Analysis-China to cut US soy imports after shipping delays clip export window
China’s soybean imports from the United States in 2021/22 are expected to fall sharply from last season after loading delays following Hurricane Ida.
An early 2022 Brazil soy crop also shortened the U.S. export window to China, the world’s top soybean buyer.
China’s total imports of U.S. soybeans for the marketing year that started on Sept. 1 may drop by at least 20per cent to less than 30 million tonnes, according to analysts and top importers.
U.S. farmers have just gathered their second largest soybean crop in history, and typically export around 45-50per cent of annual output.
More than half of those sales tend to go to China, which in turn makes around 70per cent of its U.S. soybean deals during the post-harvest window from September through December.
But this year the aftermath of Hurricane Ida – which hobbled crop-loading at key U.S. ports for several days in September – resulted in an 81per cent drop in China-bound shipments that month from the year before, according to U.S. Department of Agriculture data.
Further, the main drivers of China’s soy demand – crushing and hog production margins – hit a soft patch right during the peak U.S. harvest window, blunting China’s appetite for U.S. supplies.
U.S. loadings picked up sharply in October to over 10 million tonnes, according to Refinitiv data, but now face the prospect of an earlier-than-usual start to the 2022 export season out of Brazil, the world largest soy producer.
“The U.S. (soybean) export season had a bad start this year. Crush margins were low and demand was not good at that time,” said Bai Jie, analyst with COFCO futures.
“Then there was the impact from Hurricane Ida. And some U.S. market share was squeezed by Brazilian beans,” Bai said.
U.S. soybean shipments to China in 2020-21 were the strongest since the 2016-17 season, thanks in part to a delayed start to the 2021 Brazil export season that helped extend U.S. sales.
“American beans won’t have such opportunity in the coming months, as planting of Brazilian beans is fast this year, meaning there will be ample beans to be shipped to China in the first quarter of 2022,” said Zou Honglin, analyst with the agriculture division of Mysteel, a China-based commodities consultancy.
U.S. soybeans have also faced price headwinds, with export offers trading fairly close to those out of Brazil, where freight costs to China are lower.

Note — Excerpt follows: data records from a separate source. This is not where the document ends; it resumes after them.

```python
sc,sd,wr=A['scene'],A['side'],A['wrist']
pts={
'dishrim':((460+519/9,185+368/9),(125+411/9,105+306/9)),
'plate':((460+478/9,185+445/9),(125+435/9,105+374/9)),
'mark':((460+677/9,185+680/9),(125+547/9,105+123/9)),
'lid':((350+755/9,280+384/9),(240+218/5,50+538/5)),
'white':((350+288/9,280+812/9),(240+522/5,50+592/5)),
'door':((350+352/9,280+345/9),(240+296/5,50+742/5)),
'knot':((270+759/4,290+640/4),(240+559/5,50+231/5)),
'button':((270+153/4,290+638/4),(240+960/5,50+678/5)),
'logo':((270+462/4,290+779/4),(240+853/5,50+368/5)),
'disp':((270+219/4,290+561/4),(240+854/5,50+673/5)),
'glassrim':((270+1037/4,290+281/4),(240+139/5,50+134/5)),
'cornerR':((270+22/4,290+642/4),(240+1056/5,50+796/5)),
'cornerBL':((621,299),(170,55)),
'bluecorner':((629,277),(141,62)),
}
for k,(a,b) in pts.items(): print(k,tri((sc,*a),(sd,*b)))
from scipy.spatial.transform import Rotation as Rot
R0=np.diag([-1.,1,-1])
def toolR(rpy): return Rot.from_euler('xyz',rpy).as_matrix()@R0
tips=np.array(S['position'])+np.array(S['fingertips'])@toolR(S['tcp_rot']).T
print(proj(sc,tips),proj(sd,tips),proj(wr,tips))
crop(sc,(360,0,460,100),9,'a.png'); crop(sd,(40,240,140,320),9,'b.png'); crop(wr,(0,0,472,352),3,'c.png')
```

In addition, Brazilian soybeans offer better crush margins for Chinese soy processors, thanks to higher average protein levels in Brazilian soybeans. Margins for U.S. soybeans shipped out of the Pacific Northwest for February delivery are at about 500 yuan (US$78.49) per tonne, compared with 684 yuan for Brazilian beans, according to Mysteel.
“Brazilian beans are just cheaper, and price is king,” said an Asia-based trader with a top trading house.
“WINDOW IS CLOSING”
Chinese soybean importers have nearly completed December purchases, and are now filling January and February needs just as the Brazilian export season ramps up, according to a U.S. exporter.
January soybean shipments from the Gulf Coast were offered around US$500 per tonne FOB late last month, with an additional US$78 or US$80 per tonne for freight to China. Brazilian soybeans are around US$520 per tonne FOB, with freight of around US$60 per tonne, he said.
“It’s been a little disappointing from a U.S. perspective. Brazil’s been wedging into our export window a little more every year,” the exporter said. “Our window is closing.”
China’s soybean arrivals in November-December will mainly be U.S. cargoes, but Brazilian shipments are expected to rise sharply during January-March to over 6 million tonnes, according to Mysteel’s Zou.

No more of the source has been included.